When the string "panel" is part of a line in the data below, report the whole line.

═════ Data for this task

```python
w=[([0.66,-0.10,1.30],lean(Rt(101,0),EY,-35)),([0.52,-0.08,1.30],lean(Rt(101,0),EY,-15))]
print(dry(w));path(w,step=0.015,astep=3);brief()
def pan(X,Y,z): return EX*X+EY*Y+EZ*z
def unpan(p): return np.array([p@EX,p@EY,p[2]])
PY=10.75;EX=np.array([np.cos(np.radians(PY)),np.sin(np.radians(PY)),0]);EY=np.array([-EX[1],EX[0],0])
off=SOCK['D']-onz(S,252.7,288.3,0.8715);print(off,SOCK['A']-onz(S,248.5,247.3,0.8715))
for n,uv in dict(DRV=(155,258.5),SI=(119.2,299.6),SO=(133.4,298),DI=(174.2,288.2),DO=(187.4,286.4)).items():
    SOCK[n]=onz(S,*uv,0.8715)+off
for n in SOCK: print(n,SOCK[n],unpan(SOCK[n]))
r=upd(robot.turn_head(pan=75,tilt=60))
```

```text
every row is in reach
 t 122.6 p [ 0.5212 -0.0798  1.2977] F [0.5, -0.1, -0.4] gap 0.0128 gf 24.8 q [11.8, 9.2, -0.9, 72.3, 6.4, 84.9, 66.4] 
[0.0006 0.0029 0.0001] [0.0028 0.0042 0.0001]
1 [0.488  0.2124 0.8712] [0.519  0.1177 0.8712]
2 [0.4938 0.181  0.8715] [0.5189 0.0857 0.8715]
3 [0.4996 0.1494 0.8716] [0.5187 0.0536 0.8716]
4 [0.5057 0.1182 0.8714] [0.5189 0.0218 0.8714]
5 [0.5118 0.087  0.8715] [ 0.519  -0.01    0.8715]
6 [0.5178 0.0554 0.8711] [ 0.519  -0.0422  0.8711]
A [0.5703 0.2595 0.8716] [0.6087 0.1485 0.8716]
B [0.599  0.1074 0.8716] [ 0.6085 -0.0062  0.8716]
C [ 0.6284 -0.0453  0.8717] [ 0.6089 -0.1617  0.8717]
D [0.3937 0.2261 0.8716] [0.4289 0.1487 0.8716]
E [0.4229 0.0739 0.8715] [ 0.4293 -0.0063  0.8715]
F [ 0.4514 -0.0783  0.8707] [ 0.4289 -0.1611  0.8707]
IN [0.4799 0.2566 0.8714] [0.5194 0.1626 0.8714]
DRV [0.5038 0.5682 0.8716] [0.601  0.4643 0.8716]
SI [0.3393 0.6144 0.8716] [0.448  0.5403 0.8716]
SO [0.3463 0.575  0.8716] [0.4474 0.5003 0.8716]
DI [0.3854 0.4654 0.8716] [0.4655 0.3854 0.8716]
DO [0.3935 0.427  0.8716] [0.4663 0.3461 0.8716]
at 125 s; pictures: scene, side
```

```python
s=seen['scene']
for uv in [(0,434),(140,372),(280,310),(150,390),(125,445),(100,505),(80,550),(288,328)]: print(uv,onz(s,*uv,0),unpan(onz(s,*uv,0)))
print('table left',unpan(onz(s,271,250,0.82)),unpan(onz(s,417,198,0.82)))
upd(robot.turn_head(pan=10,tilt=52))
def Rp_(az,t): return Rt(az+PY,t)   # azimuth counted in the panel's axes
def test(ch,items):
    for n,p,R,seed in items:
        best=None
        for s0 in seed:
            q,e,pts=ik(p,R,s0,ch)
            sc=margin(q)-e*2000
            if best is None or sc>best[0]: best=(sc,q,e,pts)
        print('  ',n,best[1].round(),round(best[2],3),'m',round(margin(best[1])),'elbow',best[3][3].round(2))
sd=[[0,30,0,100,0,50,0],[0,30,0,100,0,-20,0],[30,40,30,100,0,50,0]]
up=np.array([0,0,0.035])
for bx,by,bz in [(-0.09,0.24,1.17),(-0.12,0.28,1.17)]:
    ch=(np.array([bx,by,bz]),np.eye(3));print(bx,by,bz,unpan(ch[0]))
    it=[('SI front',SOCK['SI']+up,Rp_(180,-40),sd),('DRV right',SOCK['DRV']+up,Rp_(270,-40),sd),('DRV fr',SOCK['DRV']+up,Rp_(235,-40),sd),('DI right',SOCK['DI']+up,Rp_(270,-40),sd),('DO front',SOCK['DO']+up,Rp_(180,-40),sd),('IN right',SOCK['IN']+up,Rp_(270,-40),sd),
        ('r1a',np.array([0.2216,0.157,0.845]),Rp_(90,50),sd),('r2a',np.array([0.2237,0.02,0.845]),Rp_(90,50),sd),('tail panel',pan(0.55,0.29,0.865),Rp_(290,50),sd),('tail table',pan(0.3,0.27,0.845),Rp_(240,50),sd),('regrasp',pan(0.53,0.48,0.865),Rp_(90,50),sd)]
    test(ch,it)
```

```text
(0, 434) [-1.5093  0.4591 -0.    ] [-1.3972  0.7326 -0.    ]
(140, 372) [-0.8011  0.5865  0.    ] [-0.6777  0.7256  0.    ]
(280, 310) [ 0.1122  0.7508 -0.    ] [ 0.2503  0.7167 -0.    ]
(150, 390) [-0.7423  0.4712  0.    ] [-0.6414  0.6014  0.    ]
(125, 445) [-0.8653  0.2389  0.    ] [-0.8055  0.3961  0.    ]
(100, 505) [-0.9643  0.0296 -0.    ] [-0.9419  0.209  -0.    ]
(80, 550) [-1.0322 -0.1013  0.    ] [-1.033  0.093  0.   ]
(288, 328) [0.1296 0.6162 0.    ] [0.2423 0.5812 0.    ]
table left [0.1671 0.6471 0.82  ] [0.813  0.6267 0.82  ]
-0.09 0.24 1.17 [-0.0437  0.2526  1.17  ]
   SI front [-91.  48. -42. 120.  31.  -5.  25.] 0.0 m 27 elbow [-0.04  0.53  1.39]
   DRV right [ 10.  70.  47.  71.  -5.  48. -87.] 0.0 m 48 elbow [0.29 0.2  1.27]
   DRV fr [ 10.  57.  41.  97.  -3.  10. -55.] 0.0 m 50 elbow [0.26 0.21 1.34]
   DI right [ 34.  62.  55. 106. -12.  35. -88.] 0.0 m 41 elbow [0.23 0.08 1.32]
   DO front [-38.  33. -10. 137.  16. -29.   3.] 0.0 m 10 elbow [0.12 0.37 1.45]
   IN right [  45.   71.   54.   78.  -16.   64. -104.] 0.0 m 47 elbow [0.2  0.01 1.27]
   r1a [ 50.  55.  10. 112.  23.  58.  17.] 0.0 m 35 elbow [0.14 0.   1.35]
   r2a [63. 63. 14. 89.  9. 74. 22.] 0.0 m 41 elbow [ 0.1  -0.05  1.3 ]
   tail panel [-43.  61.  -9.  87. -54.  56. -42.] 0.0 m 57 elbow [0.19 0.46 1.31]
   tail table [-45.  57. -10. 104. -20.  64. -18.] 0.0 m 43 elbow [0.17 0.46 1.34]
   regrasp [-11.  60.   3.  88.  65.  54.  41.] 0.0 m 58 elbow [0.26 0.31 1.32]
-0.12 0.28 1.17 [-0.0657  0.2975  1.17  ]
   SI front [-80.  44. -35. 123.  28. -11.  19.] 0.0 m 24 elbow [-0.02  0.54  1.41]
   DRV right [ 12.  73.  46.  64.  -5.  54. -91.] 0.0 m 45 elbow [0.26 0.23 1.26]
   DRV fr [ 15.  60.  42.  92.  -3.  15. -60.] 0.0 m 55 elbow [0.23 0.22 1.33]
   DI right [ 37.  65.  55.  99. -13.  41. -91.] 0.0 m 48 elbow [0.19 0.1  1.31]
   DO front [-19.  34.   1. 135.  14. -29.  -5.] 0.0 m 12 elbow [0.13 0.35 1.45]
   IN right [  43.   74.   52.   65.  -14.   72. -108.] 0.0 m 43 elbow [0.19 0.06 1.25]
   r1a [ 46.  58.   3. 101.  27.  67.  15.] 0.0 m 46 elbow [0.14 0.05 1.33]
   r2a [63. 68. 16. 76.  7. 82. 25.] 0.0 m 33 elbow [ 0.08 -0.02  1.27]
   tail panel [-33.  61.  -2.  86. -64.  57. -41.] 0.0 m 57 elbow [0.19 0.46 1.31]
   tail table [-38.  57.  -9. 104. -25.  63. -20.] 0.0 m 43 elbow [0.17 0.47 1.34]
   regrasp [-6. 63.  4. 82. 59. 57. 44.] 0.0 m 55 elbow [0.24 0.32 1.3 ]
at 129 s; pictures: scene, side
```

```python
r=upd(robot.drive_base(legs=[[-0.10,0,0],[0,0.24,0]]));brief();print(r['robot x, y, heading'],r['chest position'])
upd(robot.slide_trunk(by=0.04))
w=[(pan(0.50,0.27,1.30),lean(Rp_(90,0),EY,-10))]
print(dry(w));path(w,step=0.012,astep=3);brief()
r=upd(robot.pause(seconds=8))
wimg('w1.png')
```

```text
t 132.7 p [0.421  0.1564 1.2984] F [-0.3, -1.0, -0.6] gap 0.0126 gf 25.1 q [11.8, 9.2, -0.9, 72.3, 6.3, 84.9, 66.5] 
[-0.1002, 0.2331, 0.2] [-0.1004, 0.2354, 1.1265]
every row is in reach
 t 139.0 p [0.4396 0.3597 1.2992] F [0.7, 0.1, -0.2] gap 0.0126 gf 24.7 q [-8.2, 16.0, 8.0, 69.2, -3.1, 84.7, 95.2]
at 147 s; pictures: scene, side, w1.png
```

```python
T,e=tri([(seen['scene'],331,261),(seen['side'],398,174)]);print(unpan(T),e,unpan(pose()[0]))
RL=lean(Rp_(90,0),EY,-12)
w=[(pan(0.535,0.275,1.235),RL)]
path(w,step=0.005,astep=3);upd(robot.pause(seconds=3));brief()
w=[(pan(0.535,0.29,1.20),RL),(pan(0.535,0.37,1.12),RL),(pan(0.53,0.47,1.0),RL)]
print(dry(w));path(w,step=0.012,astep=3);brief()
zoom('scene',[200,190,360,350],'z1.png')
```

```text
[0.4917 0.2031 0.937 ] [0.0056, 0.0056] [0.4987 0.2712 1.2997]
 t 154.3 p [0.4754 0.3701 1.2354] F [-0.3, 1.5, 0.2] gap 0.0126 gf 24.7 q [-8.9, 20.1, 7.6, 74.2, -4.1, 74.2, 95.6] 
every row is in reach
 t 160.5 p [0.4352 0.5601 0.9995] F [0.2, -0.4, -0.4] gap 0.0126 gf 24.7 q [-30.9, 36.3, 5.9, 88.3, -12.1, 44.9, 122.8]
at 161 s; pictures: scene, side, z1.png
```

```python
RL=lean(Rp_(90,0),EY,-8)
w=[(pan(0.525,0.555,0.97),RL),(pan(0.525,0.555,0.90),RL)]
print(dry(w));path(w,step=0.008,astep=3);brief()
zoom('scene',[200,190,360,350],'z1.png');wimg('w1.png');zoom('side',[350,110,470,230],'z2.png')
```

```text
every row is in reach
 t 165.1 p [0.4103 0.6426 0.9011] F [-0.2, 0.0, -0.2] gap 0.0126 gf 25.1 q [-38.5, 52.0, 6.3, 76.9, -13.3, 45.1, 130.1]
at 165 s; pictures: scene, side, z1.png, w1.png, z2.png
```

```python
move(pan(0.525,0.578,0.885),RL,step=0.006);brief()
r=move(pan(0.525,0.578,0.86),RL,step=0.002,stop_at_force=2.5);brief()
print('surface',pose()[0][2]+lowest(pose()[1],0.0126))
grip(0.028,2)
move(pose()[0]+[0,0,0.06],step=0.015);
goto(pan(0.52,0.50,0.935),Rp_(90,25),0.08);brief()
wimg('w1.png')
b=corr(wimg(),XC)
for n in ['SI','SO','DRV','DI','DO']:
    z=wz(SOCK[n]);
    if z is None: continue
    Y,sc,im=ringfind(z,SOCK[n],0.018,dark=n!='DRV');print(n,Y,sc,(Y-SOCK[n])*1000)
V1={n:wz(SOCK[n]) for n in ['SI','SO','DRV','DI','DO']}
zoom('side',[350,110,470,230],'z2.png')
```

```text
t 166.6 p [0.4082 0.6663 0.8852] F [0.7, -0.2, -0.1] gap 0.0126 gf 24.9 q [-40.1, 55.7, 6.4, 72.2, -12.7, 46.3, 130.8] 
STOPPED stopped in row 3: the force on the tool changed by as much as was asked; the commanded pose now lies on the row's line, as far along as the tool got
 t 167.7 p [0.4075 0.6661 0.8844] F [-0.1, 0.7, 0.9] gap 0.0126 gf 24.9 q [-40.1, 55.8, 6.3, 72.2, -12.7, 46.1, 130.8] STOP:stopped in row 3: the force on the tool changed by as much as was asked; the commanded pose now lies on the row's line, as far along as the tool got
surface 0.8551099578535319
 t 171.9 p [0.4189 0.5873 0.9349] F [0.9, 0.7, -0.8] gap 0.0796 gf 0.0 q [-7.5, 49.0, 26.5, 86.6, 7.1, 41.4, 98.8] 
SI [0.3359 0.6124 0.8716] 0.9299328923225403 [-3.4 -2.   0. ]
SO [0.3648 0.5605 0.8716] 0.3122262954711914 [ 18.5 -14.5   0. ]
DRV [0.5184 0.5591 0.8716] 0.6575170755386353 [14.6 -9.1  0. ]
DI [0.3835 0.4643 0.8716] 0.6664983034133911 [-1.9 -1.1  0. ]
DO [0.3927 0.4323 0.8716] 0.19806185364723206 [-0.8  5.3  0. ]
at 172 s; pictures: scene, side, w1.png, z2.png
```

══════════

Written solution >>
def Rp_(az,t): return Rt(az+PY,t)   # azimuth counted in the panel's axes
        ('r1a',np.array([0.2216,0.157,0.845]),Rp_(90,50),sd),('r2a',np.array([0.2237,0.02,0.845]),Rp_(90,50),sd),('tail panel',pan(0.55,0.29,0.865),Rp_(290,50),sd),('tail table',pan(0.3,0.27,0.845),Rp_(240,50),sd),('regrasp',pan(0.53,0.48,0.865),Rp_(90,50),sd)]
   tail panel [-43.  61.  -9.  87. -54.  56. -42.] 0.0 m 57 elbow [0.19 0.46 1.31]
   tail panel [-33.  61.  -2.  86. -64.  57. -41.] 0.0 m 57 elbow [0.19 0.46 1.31]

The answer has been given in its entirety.